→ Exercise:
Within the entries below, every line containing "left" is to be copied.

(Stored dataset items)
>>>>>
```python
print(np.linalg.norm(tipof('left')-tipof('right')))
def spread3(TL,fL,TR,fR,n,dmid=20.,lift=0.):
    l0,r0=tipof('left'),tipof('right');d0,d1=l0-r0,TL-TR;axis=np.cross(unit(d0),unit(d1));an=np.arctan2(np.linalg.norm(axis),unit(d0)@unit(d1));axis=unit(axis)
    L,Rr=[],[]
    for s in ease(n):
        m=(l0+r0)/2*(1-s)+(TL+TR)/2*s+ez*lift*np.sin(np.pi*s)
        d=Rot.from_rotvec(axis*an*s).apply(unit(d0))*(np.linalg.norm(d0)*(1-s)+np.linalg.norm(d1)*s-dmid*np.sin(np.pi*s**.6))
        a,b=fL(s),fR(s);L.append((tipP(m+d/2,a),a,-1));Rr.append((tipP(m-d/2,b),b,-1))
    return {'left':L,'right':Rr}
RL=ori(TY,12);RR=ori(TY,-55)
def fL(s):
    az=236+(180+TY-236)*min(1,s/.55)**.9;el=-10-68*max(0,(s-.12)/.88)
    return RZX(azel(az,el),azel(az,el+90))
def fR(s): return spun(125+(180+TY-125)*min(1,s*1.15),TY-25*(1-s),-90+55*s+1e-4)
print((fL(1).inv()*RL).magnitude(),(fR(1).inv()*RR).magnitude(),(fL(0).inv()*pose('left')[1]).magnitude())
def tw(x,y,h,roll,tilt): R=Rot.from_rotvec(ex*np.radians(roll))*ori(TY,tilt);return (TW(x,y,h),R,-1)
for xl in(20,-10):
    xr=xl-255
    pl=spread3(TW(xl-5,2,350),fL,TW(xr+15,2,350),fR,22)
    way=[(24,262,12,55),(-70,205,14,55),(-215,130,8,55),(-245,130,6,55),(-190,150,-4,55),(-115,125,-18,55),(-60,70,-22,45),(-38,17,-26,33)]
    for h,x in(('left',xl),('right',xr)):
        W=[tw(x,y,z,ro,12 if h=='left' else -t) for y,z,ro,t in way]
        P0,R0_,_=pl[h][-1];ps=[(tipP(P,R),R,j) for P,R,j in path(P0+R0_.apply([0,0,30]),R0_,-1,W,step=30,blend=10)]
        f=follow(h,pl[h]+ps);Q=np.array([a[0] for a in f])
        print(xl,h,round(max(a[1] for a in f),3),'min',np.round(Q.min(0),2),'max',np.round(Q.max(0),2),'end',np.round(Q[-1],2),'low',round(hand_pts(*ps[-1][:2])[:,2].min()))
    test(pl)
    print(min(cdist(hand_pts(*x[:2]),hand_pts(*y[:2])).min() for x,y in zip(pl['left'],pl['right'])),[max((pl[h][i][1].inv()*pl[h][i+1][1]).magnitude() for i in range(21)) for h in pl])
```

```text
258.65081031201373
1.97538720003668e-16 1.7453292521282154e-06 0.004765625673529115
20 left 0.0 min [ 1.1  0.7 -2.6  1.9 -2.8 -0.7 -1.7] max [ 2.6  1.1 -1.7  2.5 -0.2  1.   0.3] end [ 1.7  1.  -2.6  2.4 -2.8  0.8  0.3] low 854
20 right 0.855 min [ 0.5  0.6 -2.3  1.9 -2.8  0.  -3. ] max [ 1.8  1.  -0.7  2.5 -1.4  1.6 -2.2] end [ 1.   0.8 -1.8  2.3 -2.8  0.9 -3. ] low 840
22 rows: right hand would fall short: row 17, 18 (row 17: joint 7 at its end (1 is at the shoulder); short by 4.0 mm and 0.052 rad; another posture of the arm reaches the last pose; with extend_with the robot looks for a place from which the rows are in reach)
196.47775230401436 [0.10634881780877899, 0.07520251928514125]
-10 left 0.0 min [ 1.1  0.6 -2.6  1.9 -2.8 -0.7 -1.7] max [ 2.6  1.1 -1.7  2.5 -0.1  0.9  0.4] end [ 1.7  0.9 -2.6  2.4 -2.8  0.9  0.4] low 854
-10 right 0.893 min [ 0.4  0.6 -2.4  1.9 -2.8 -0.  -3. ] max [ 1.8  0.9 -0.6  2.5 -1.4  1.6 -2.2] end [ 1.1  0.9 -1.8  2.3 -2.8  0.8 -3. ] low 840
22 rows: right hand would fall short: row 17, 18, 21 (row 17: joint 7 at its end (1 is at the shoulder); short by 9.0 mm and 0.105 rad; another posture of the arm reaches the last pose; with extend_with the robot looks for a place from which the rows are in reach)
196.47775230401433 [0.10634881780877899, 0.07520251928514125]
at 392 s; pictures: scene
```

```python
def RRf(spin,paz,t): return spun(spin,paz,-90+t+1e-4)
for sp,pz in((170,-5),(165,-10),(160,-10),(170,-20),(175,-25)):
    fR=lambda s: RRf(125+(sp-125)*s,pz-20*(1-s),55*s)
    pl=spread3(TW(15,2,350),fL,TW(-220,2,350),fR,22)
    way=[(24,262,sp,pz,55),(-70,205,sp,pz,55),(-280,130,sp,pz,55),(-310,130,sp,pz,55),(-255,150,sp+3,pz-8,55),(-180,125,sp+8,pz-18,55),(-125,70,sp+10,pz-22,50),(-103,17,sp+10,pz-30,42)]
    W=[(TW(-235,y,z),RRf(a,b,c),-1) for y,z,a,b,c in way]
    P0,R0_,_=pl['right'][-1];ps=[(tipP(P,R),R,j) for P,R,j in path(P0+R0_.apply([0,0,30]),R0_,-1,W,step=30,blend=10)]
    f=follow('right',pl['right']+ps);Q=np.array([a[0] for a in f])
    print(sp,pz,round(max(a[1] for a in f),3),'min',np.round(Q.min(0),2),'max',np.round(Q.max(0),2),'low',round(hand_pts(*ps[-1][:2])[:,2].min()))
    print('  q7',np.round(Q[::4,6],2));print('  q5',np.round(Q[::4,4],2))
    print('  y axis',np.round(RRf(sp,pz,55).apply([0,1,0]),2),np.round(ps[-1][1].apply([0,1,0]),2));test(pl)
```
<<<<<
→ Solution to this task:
print(np.linalg.norm(tipof('left')-tipof('right')))
    l0,r0=tipof('left'),tipof('right');d0,d1=l0-r0,TL-TR;axis=np.cross(unit(d0),unit(d1));an=np.arctan2(np.linalg.norm(axis),unit(d0)@unit(d1));axis=unit(axis)
    return {'left':L,'right':Rr}
print((fL(1).inv()*RL).magnitude(),(fR(1).inv()*RR).magnitude(),(fL(0).inv()*pose('left')[1]).magnitude())
    for h,x in(('left',xl),('right',xr)):
        W=[tw(x,y,z,ro,12 if h=='left' else -t) for y,z,ro,t in way]
    print(min(cdist(hand_pts(*x[:2]),hand_pts(*y[:2])).min() for x,y in zip(pl['left'],pl['right'])),[max((pl[h][i][1].inv()*pl[h][i+1][1]).magnitude() for i in range(21)) for h in pl])
20 left 0.0 min [ 1.1  0.7 -2.6  1.9 -2.8 -0.7 -1.7] max [ 2.6  1.1 -1.7  2.5 -0.2  1.   0.3] end [ 1.7  1.  -2.6  2.4 -2.8  0.8  0.3] low 854
-10 left 0.0 min [ 1.1  0.6 -2.6  1.9 -2.8 -0.7 -1.7] max [ 2.6  1.1 -1.7  2.5 -0.1  0.9  0.4] end [ 1.7  0.9 -2.6  2.4 -2.8  0.9  0.4] low 854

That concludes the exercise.